When we witness students in school laughing, daydreaming, or complaining, it is hard to believe that many of them are apprehensive. The problem of observing the apprehension created by classroom evaluation is that children respond to it in ways which disguise their real fears. However, it is visible if one looks closely enough. It is reflected best in the choices apprehensive students make in the classroom. If the teacher’s judgement did not threaten them, they would choose to use their mental energies to tackle new ideas rather than scheme how to hide their shortcomings.
School is a place where children are not accepted at their present stage of development. Growth is expected. But children grow only after they feel safe that is, they seek out new knowledge most fully when they are convinced that penalties will not be invoked if they fail. Failure itself is not anxiety producing. The persistence which infants show in their attempts to master the environment suggests that human beings are not naturally afraid of failure. It becomes a problem when a person believes he will lose something of value to him if he does not succeed. The problem is how students can be evaluated so that their successes and failures are viewed as helpful information rather than as indications of reward and punishment.

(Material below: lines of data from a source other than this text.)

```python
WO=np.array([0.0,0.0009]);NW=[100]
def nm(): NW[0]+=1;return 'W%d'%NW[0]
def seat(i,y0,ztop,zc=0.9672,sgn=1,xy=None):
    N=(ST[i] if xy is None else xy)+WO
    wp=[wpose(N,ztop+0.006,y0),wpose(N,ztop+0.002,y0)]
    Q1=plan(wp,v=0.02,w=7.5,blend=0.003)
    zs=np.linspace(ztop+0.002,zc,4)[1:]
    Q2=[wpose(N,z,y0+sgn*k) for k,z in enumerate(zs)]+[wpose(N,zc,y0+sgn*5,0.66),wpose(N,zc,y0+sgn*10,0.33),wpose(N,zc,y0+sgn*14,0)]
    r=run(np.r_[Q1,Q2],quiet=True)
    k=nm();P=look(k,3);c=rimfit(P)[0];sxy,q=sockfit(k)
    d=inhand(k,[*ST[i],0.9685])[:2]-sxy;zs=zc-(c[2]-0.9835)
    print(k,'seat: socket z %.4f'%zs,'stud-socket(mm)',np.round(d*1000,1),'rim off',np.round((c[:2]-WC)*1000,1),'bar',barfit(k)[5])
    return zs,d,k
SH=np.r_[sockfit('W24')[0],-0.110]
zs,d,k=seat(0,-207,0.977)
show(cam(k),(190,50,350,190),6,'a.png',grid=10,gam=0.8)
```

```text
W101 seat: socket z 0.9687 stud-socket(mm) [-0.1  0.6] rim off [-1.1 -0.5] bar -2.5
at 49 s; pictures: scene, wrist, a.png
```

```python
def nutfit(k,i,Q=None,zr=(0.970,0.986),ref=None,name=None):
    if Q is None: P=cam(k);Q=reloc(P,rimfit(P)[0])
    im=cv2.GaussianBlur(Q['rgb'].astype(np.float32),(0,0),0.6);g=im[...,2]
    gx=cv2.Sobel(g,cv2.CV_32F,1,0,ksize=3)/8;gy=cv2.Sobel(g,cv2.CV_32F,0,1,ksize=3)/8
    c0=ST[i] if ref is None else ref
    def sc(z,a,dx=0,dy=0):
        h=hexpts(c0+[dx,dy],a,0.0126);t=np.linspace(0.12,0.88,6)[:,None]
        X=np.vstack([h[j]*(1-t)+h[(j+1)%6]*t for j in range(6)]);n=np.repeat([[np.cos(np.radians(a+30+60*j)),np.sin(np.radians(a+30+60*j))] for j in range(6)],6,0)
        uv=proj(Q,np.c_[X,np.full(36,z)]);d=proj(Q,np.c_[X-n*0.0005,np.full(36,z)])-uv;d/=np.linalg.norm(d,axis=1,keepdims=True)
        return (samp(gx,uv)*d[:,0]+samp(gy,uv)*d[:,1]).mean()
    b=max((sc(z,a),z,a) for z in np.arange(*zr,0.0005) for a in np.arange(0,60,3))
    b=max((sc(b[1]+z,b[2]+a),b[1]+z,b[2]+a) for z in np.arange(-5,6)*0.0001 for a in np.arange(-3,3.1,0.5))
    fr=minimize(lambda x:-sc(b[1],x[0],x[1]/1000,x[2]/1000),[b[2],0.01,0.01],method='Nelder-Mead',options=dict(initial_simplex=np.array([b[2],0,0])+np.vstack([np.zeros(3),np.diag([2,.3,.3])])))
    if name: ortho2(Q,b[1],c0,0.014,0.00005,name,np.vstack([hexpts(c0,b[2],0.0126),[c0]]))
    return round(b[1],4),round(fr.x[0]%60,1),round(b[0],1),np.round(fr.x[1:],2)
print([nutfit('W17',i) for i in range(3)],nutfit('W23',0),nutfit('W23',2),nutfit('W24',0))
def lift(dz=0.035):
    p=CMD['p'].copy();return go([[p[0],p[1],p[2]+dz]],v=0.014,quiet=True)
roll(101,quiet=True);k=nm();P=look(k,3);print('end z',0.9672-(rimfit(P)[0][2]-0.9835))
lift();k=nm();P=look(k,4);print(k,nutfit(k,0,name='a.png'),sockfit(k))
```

A fourth condition to which students must adjust in school is the pervasive authority of school personnel. Even in schools where students have voice, the privilege to do so can be withdrawn at any time. If students are dissatisfied with school’s decisions, they have no official power to press their grievances. In short, the school authorities are very much in control.
When we think of a man with character and personal strength, we think, in part, of a person who recognizes desirable qualities in others who is loyal to those he befriends, and is able to give help as well receive it. We frown on a man who exploits the weaknesses of others, who submits too readily to those more powerful than he, or who envies his peers. The social attributes which students are encouraged, intentionally or not, to adopt in schools are more likely to create the latter man. If we want schools to help children learn how to build human relationships as well as develop academic skills, we must be careful not to put students in a position which makes it difficult for them to respect and cooperate with each other.
Our concern might depend on the extent to which we tolerate conditions in our adult lives, in our responsibilities at work and in our relations with the major institutions of society. It might be helpful, to assess the psychological quality of schooling by asking what kind of images of themselves children develop as a result of going to school. Does their schooling help them to believe in themselves, that is to see themselves as competent, resourceful, capable of altering some parts of their environment? If children do not form positive views of themselves as a result of their schooling, we are obligated to rethink how schools can be organized so that children will view them as a valuable resource in their lives.